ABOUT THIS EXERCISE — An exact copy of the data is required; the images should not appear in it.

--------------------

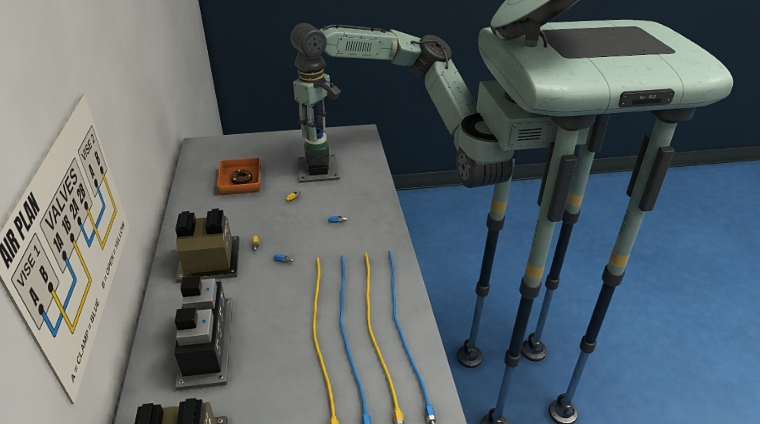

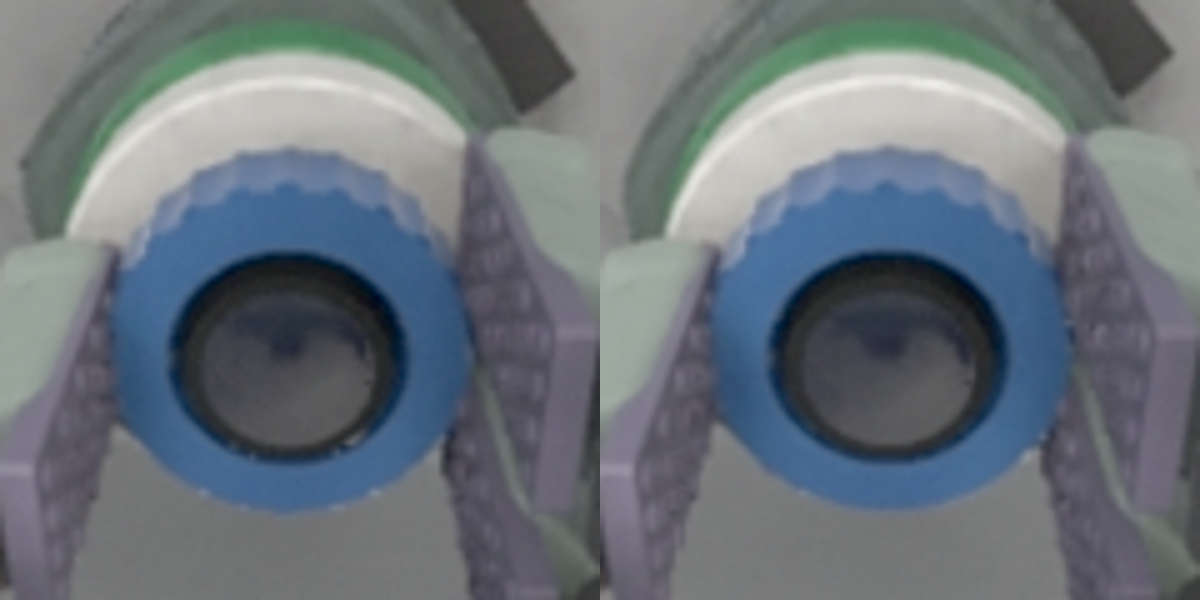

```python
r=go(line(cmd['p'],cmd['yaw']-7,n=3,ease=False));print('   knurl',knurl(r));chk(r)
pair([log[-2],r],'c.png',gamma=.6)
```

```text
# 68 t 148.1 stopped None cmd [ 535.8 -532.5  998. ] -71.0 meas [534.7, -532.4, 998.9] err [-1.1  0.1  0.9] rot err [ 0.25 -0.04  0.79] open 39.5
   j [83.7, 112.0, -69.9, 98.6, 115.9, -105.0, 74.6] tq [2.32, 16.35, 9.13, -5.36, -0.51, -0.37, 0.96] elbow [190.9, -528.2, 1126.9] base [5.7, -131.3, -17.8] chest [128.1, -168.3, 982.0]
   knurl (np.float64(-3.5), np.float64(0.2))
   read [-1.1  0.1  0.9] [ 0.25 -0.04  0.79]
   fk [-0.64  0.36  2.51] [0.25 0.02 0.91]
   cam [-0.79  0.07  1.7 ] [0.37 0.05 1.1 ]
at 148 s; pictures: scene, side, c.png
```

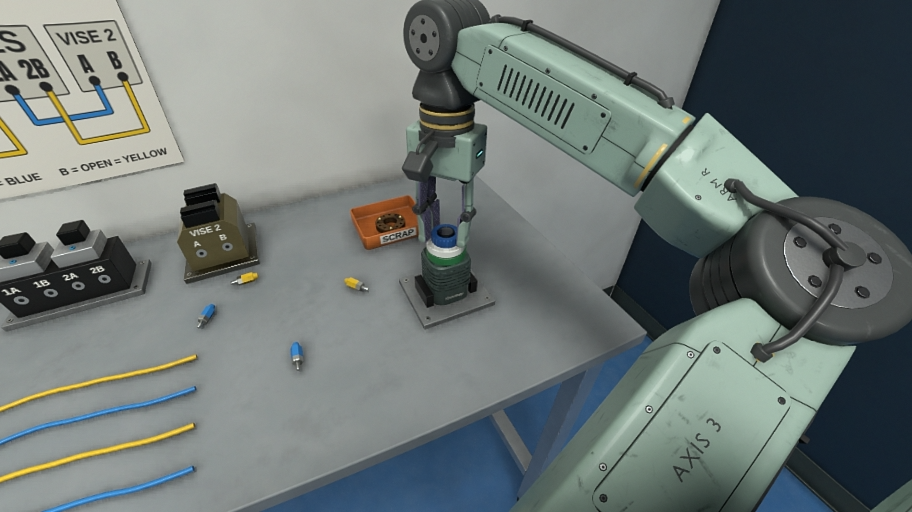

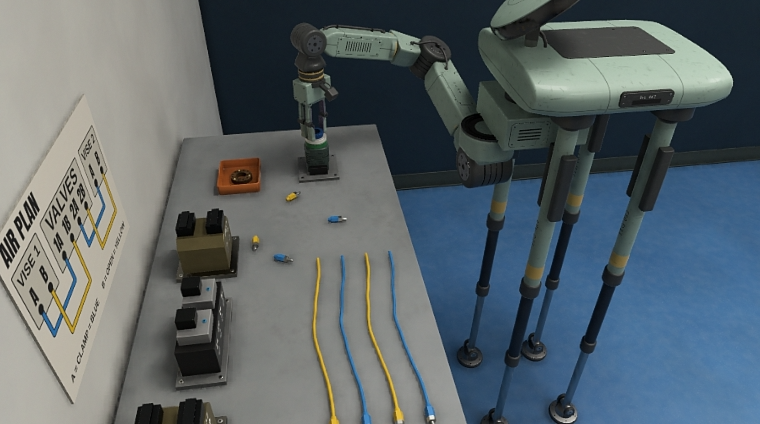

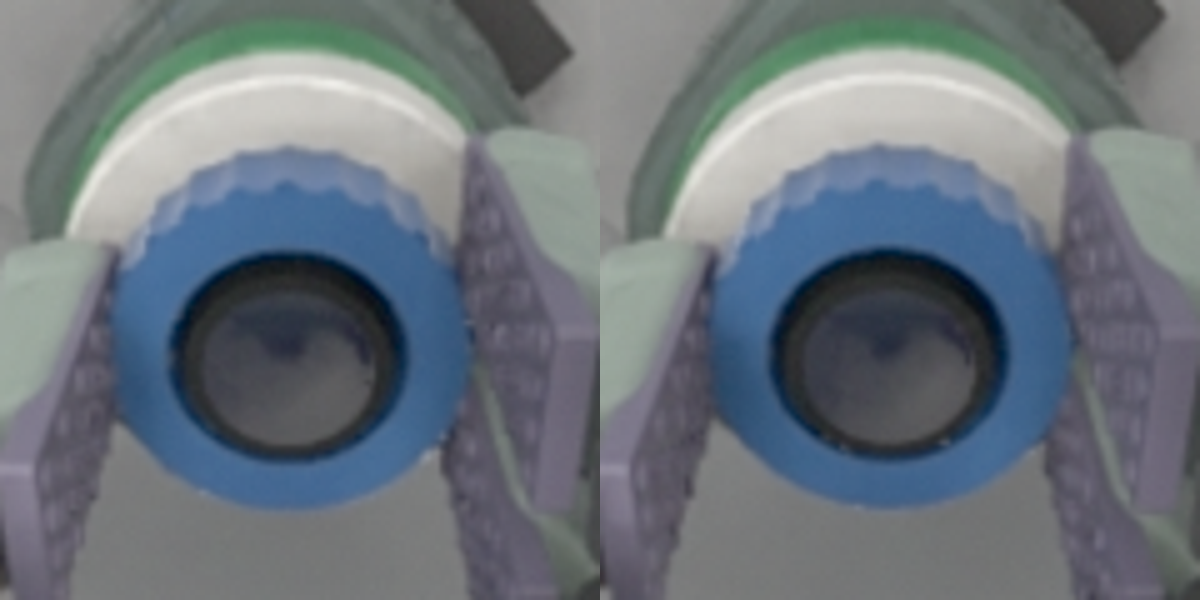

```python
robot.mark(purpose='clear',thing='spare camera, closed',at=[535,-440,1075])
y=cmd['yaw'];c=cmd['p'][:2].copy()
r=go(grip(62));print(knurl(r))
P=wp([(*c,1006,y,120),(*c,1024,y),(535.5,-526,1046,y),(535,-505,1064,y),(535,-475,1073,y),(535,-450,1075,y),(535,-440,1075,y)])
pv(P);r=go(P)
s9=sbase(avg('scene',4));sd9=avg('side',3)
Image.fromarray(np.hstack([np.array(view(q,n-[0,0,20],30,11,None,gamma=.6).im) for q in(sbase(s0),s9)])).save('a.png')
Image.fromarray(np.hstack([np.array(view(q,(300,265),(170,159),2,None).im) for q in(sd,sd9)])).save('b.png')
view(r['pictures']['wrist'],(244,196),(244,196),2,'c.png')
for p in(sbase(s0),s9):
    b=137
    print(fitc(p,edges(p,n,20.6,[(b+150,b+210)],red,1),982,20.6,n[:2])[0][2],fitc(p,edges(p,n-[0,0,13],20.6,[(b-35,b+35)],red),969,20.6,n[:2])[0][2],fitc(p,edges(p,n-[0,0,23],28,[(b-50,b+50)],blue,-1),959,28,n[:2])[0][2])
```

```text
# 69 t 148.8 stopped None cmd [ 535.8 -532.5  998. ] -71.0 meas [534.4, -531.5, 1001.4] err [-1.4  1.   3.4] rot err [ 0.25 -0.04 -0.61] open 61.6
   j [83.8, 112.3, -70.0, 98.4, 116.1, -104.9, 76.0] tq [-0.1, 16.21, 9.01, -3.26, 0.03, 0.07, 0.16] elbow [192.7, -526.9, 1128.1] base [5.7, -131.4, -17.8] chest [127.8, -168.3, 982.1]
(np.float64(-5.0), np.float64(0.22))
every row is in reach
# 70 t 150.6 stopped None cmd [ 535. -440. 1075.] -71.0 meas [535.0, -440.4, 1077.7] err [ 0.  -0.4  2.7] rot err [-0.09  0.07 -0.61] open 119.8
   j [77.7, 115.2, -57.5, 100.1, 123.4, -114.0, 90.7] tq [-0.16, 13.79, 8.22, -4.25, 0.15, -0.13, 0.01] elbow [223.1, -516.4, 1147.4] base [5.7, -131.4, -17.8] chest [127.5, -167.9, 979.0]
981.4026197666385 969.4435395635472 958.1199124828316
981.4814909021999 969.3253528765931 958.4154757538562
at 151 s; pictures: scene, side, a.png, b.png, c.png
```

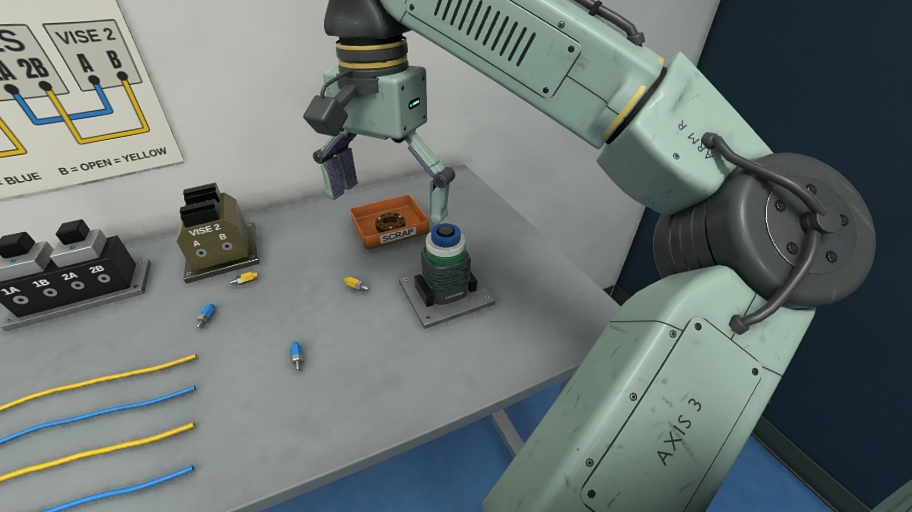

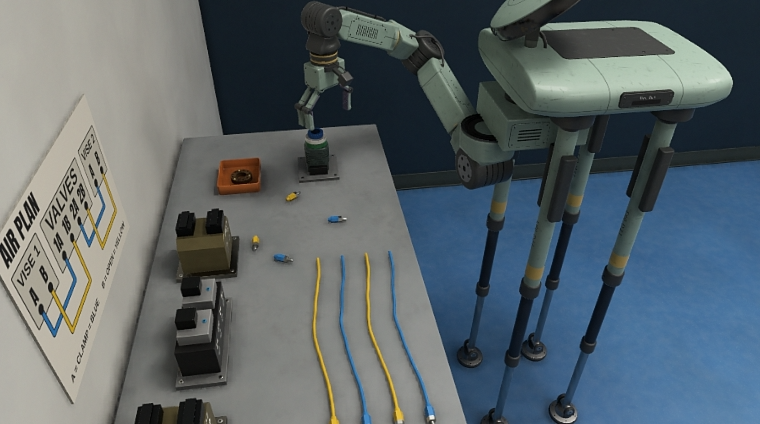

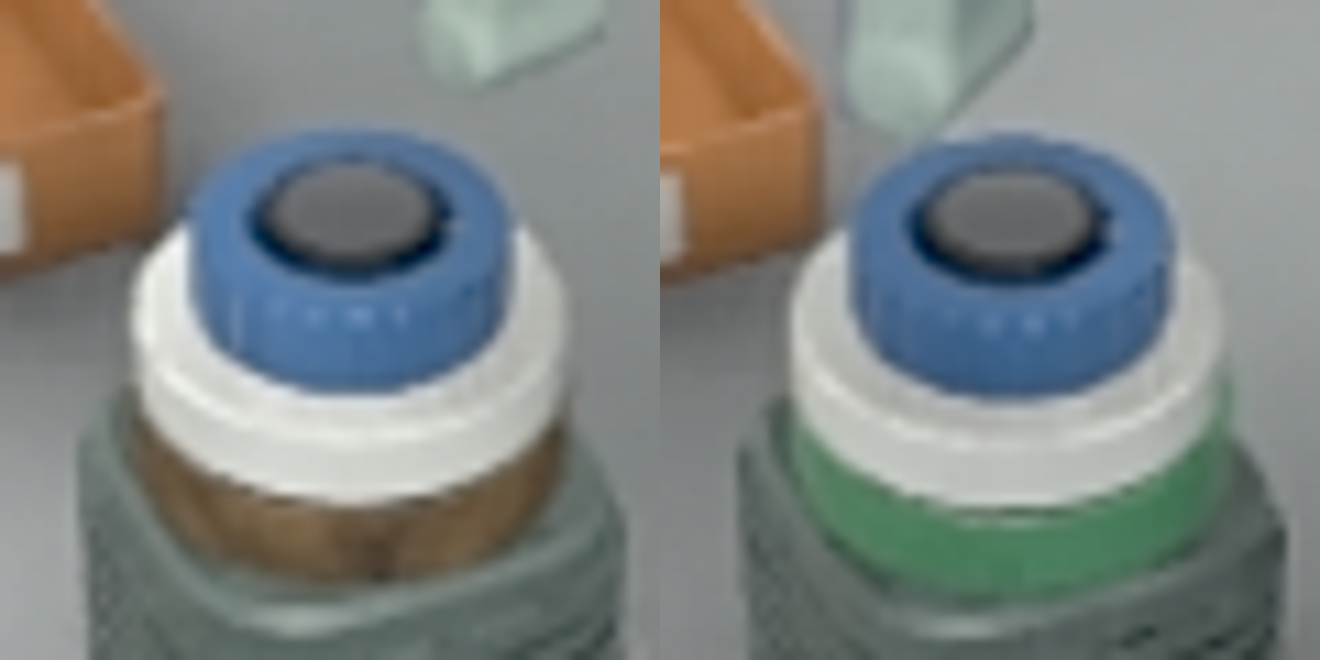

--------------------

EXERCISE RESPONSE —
```python
r=go(line(cmd['p'],cmd['yaw']-7,n=3,ease=False));print('   knurl',knurl(r));chk(r)
pair([log[-2],r],'c.png',gamma=.6)
```

```text
# 68 t 148.1 stopped None cmd [ 535.8 -532.5  998. ] -71.0 meas [534.7, -532.4, 998.9] err [-1.1  0.1  0.9] rot err [ 0.25 -0.04  0.79] open 39.5
   j [83.7, 112.0, -69.9, 98.6, 115.9, -105.0, 74.6] tq [2.32, 16.35, 9.13, -5.36, -0.51, -0.37, 0.96] elbow [190.9, -528.2, 1126.9] base [5.7, -131.3, -17.8] chest [128.1, -168.3, 982.0]
   knurl (np.float64(-3.5), np.float64(0.2))
   read [-1.1  0.1  0.9] [ 0.25 -0.04  0.79]
   fk [-0.64  0.36  2.51] [0.25 0.02 0.91]
   cam [-0.79  0.07  1.7 ] [0.37 0.05 1.1 ]
at 148 s; pictures: scene, side, c.png
```




```python
robot.mark(purpose='clear',thing='spare camera, closed',at=[535,-440,1075])
y=cmd['yaw'];c=cmd['p'][:2].copy()
r=go(grip(62));print(knurl(r))
P=wp([(*c,1006,y,120),(*c,1024,y),(535.5,-526,1046,y),(535,-505,1064,y),(535,-475,1073,y),(535,-450,1075,y),(535,-440,1075,y)])
pv(P);r=go(P)
s9=sbase(avg('scene',4));sd9=avg('side',3)
Image.fromarray(np.hstack([np.array(view(q,n-[0,0,20],30,11,None,gamma=.6).im) for q in(sbase(s0),s9)])).save('a.png')
Image.fromarray(np.hstack([np.array(view(q,(300,265),(170,159),2,None).im) for q in(sd,sd9)])).save('b.png')
view(r['pictures']['wrist'],(244,196),(244,196),2,'c.png')
for p in(sbase(s0),s9):
    b=137
    print(fitc(p,edges(p,n,20.6,[(b+150,b+210)],red,1),982,20.6,n[:2])[0][2],fitc(p,edges(p,n-[0,0,13],20.6,[(b-35,b+35)],red),969,20.6,n[:2])[0][2],fitc(p,edges(p,n-[0,0,23],28,[(b-50,b+50)],blue,-1),959,28,n[:2])[0][2])
```

```text
# 69 t 148.8 stopped None cmd [ 535.8 -532.5  998. ] -71.0 meas [534.4, -531.5, 1001.4] err [-1.4  1.   3.4] rot err [ 0.25 -0.04 -0.61] open 61.6
   j [83.8, 112.3, -70.0, 98.4, 116.1, -104.9, 76.0] tq [-0.1, 16.21, 9.01, -3.26, 0.03, 0.07, 0.16] elbow [192.7, -526.9, 1128.1] base [5.7, -131.4, -17.8] chest [127.8, -168.3, 982.1]
(np.float64(-5.0), np.float64(0.22))
every row is in reach
# 70 t 150.6 stopped None cmd [ 535. -440. 1075.] -71.0 meas [535.0, -440.4, 1077.7] err [ 0.  -0.4  2.7] rot err [-0.09  0.07 -0.61] open 119.8
   j [77.7, 115.2, -57.5, 100.1, 123.4, -114.0, 90.7] tq [-0.16, 13.79, 8.22, -4.25, 0.15, -0.13, 0.01] elbow [223.1, -516.4, 1147.4] base [5.7, -131.4, -17.8] chest [127.5, -167.9, 979.0]
981.4026197666385 969.4435395635472 958.1199124828316
981.4814909021999 969.3253528765931 958.4154757538562
at 151 s; pictures: scene, side, a.png, b.png, c.png
```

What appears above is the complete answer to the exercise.